The American Legion is a non-partisan, non-religious and a not-for-profit organization dedicated to supporting U.S. veterans, advocating patriotism and serving local communities.

Brown said that local posts of the Legion began to form in 1920, shortly after the national organization got its footing. “LaFayette was the first to organize a local chapter,” she said. “That was in July 1920. Lanett and Fairfax organized posts in November 1920. In the early days, dues were 75 cents. In Alabama, the (Ladies) Auxiliary was organized on Oct. 9, 1922. It quickly grew and became a key partner of the Legion. It was said that if you wanted results, ‘tel-a-phone, tel-a-graph and tell-a-woman.’”

“By the early 1930s,” Brown continued, “the Lanett post renamed itself in honor of a local World War I veteran, Ashburn Fennimore Cox. He had served with the Rainbow Division, which saw heavy fighting and high casualties in France. Pvt. Cox was killed in action on July 28, 1918. When the Fairfax and Lanett posts merged around 1935, the post continued to be called the A. Fennimore Cox Post. In our World War exhibit (at the library), a letter and a handkerchief mailed to his family are on display. Eventually, the name was changed back to its original name, the Chattahoochee Valley Post.”

As a national organization, the American Legion has lobbied and won recognition and benefits for veterans. It was crucial in the formation of the Veteran’s Bureau, today the Veteran’s Administration. In 1943, the Legion drafted a GI Bill of Rights.
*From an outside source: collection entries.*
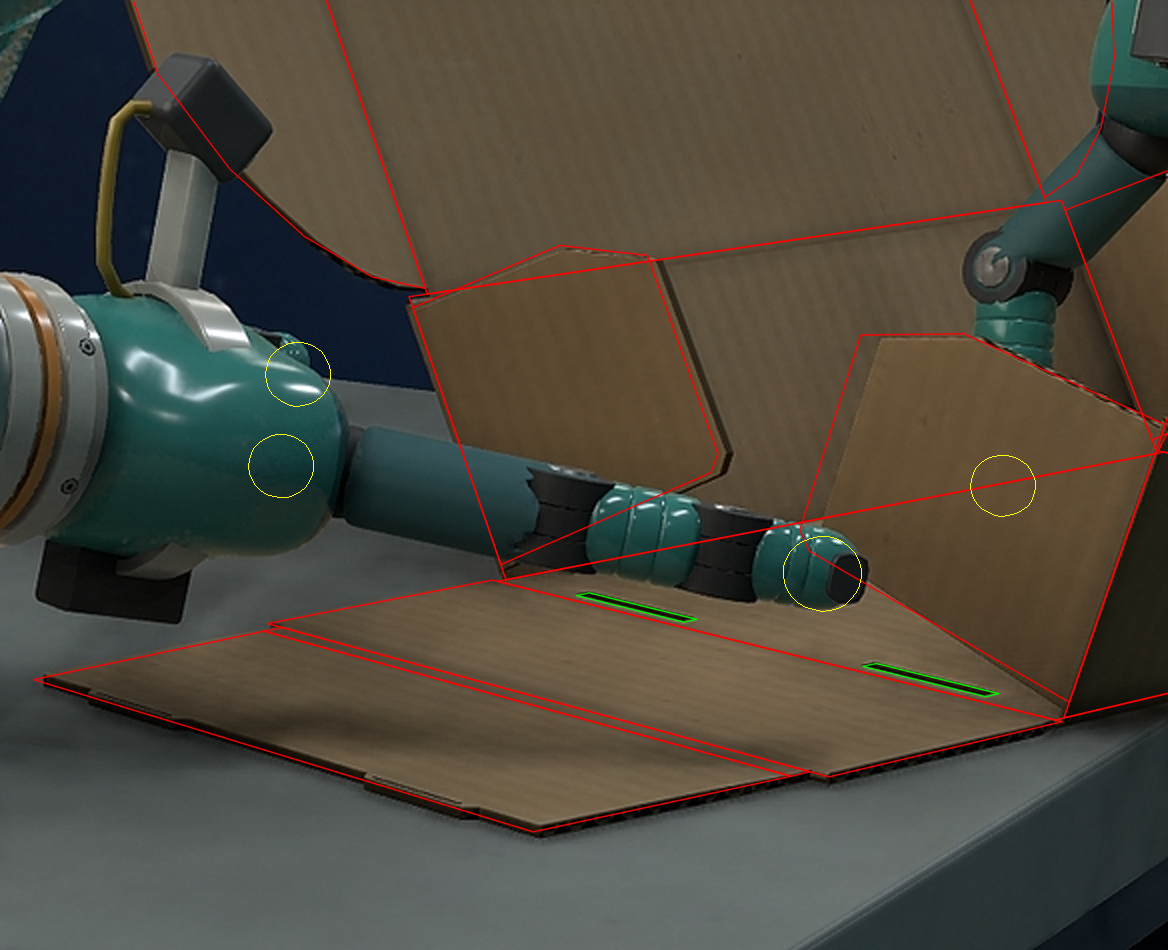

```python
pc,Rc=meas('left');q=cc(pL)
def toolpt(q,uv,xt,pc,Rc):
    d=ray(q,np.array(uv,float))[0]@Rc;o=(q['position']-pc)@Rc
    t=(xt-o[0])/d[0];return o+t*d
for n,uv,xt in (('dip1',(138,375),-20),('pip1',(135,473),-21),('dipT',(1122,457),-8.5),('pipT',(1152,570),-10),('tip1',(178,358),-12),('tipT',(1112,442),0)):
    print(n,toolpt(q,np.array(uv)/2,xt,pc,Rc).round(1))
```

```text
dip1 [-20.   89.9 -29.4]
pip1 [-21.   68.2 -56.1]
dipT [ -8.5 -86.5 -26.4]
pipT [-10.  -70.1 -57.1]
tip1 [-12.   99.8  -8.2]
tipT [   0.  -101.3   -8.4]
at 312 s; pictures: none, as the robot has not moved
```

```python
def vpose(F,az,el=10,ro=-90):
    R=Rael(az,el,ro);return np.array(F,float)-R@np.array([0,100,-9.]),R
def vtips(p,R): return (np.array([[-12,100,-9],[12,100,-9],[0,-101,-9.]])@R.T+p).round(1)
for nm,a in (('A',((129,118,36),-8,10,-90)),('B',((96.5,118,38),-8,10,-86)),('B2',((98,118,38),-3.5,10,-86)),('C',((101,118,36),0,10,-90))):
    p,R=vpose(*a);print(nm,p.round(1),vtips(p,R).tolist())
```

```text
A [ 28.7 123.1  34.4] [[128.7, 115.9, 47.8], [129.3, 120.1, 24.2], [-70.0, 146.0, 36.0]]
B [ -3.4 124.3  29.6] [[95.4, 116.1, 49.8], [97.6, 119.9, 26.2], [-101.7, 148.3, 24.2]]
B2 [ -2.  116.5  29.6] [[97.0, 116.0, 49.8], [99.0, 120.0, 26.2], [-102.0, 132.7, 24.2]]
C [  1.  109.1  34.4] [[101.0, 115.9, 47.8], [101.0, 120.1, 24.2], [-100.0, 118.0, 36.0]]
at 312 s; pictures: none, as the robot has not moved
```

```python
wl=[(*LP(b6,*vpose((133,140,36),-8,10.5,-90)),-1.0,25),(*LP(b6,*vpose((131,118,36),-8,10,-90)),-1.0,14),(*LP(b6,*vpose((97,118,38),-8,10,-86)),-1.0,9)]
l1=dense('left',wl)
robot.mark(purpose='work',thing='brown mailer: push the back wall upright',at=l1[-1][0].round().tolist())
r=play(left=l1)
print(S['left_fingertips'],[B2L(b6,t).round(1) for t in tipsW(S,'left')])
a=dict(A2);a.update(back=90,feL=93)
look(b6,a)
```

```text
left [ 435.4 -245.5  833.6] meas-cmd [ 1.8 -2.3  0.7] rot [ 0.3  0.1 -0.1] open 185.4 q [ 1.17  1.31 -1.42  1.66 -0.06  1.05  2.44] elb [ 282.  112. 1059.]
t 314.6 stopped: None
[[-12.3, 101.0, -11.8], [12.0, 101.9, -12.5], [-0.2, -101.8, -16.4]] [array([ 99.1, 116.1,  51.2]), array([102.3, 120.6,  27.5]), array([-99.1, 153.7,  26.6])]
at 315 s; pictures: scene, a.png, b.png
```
FDR signed the GI Bill in 1944.

“Locally, Post 67 continued to grow,” Brown added. “In 1955, membership rose to 852.

It has sent local high school students to Boys and Girls State and continues to hold Memorial Day and Veterans Day programs each year.”

In 1979, Post Commander A.L. “Red” Hay oversaw the construction of a lasting monument to the area’s servicemen and women – Veterans Memorial Park. The Legion dedicated the park on Nov. 11, 1979. The park is dedicated to all U.S. veterans, and especially to those who fell in service of our country.

In more recent times, granite monuments have been placed in the park that include the names of local soldiers who were killed in WW II, Korea, Vietnam and Afghanistan/Iraq.

Bledsoe thanked Jon Meacham for his service to our country.

“Jon was there when the wars in Afghanistan and Iraq were hot,” he said. “Every week his family sent him care packages containing the basic necessities a soldier would need. He was able to return back to the U.S. after being wounded. Thankfully, the fighting in Afghanistan and Iraq is not as intense as it was, but there are still Americans in harm’s way and some of them are being killed and wounded.”

Bledsoe invited everyone to this year’s Veterans Day program, which will be taking place in Veterans Park (weather permitting) at 11 a.m. on Monday, Nov. 12.

The local post has a Day for the Veteran in July. Bledsoe said the event has the goal of helping local veterans make sure they are getting the benefits they are entitled to because of their service.

“Getting through the VA can be complicated,” he said. “We want to make sure our veterans are getting the help they need. The problem is finding the right person to talk to. We want to help point local veterans the right way if we can.”